Valga la mención de este trágico episodio nacional para enmarcar La invasión, la novela más reciente de Ignacio Solares, que se ubica quince años después de la muerte de Mier y Terán, en el trágico año de 1847, cuando las hordas estadounidenses invadieron nuestro país.
La literatura histórica ha tenido un dilatado y necesario resurgimiento en la literatura mexicana, sobre todo a partir de la monumental Noticias del Imperio, de Fernando del Paso. Cabe mencionar también el ensayo histórico Vida de Fray Servando, de Christopher Domínguez Michael, un intento por ir en busca de uno de los personajes más enigmáticos de nuestra historia, y una meditación sobre los orígenes de nuestra conciencia nacional, así como las dos últimas novelas de Enrique Serna: El seductor de la Patria y Ángeles del abismo.
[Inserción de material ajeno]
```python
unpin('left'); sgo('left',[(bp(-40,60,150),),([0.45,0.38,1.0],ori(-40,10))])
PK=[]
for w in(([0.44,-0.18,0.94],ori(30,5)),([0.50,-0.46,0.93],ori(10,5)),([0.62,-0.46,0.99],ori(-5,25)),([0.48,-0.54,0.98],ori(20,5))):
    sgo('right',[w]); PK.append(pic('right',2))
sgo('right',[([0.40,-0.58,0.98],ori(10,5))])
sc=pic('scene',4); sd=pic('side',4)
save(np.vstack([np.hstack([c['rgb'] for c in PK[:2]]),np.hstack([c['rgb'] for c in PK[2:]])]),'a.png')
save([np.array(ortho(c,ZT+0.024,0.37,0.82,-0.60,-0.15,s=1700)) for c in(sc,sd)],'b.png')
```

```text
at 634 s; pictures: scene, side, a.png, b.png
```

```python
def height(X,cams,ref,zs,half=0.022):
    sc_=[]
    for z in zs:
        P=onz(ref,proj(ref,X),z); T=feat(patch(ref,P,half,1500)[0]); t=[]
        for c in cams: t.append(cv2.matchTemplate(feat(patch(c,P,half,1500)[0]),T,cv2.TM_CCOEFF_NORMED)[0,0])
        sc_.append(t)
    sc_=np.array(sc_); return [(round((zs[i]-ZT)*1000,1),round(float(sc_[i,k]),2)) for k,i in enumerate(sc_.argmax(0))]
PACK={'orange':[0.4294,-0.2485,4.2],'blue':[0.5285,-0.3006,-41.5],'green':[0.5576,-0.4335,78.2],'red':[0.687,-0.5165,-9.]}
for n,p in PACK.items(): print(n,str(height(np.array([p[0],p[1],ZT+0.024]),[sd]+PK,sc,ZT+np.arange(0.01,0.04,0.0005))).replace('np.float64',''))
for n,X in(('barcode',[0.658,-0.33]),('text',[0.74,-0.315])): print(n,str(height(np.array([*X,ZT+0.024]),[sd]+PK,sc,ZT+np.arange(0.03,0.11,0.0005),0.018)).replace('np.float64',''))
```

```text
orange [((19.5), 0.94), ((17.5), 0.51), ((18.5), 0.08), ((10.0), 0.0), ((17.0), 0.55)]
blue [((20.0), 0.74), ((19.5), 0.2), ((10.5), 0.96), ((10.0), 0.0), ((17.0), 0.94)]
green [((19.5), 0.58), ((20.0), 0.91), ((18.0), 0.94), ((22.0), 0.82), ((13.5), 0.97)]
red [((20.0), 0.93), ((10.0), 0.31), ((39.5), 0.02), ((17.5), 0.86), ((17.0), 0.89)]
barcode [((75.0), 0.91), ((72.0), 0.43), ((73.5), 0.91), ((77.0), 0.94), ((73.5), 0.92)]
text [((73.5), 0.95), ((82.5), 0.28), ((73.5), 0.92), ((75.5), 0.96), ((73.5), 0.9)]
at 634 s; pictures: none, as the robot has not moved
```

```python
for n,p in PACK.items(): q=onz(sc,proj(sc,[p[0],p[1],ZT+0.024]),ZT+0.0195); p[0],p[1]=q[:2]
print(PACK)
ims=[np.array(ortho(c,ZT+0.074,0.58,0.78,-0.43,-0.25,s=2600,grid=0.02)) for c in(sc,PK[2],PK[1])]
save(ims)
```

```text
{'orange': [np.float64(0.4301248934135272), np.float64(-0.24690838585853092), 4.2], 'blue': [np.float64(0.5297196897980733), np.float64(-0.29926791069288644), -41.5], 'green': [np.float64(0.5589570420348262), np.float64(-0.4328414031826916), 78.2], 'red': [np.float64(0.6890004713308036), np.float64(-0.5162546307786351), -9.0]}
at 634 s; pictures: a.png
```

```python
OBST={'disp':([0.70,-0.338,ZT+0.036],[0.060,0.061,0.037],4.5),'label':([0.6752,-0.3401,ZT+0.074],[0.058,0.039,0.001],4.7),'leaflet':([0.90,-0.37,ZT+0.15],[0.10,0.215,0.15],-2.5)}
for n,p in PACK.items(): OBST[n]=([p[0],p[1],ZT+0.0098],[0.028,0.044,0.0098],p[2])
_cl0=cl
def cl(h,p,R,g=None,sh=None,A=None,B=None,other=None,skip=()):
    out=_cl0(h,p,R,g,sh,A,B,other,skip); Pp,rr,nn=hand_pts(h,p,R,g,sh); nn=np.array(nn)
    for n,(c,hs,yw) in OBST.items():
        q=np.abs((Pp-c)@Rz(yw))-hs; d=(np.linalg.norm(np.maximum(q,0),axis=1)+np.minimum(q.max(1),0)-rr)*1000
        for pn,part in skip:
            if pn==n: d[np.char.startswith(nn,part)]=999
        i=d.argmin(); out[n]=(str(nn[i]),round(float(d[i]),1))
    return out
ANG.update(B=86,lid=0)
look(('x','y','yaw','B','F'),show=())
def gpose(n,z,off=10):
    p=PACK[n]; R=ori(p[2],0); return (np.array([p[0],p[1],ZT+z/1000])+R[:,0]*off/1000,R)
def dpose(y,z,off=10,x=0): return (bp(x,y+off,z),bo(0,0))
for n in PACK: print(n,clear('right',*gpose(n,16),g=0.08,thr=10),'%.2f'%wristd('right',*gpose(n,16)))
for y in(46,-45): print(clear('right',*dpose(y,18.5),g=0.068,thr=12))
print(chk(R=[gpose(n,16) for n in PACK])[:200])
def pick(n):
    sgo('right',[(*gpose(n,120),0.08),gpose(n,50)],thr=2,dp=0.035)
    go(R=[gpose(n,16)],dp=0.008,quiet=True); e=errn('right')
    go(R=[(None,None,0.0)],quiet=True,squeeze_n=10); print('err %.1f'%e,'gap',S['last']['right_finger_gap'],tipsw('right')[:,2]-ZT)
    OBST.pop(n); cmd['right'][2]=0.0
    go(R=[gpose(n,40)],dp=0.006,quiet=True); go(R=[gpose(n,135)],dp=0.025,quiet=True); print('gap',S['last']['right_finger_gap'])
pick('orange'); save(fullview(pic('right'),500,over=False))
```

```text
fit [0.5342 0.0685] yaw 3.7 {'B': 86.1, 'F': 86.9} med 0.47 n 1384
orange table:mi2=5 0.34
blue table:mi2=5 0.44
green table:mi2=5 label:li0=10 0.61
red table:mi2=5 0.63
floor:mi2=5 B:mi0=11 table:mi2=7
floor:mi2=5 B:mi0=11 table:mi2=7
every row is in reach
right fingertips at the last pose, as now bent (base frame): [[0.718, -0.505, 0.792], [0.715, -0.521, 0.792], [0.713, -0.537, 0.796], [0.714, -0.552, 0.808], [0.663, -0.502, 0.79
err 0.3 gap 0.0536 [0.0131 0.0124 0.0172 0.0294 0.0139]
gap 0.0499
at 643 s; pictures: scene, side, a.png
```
La invasión, de Ignacio Solares, sortea el difícil escollo al que se enfrenta todo novelista al evadir el retrato de personajes históricos y elegir una estrategia narrativa muy distinta. Los eventos se suceden en una atmósfera onírica evidente. Si la vida es sueño, parece decirnos Solares, la Historia es una pesadilla. Es en ese espacio simbólico donde se desarrollan los eventos novelescos de La invasión.
La grotesca imagen de la bandera estadounidense ondeando en el Zócalo abre como un símbolo ominoso la trama de la novela. En ese ambiente de siniestra “casa tomada”, Solares desovilla diversas historias paralelas: un triángulo amoroso trágico y desesperado; una ciudad en ruinas; un sacerdote, el padre Jarauta histórico cabecilla guerrillero contra los invasores, y eco de figuras como Hidalgo, Morelos, Fray Servando, que busca alzarse en rebeldía; Abelardo, su protagonista, el insomne, obsesionado por desenterrar de su memoria lo vivido durante la invasión estadounidense gracias al recuerdo de su mentor, el doctor Urruchúa, y sobre todo gracias a su paciente esposa, Magdalena, que funciona como una suerte de Sherezada en el relato.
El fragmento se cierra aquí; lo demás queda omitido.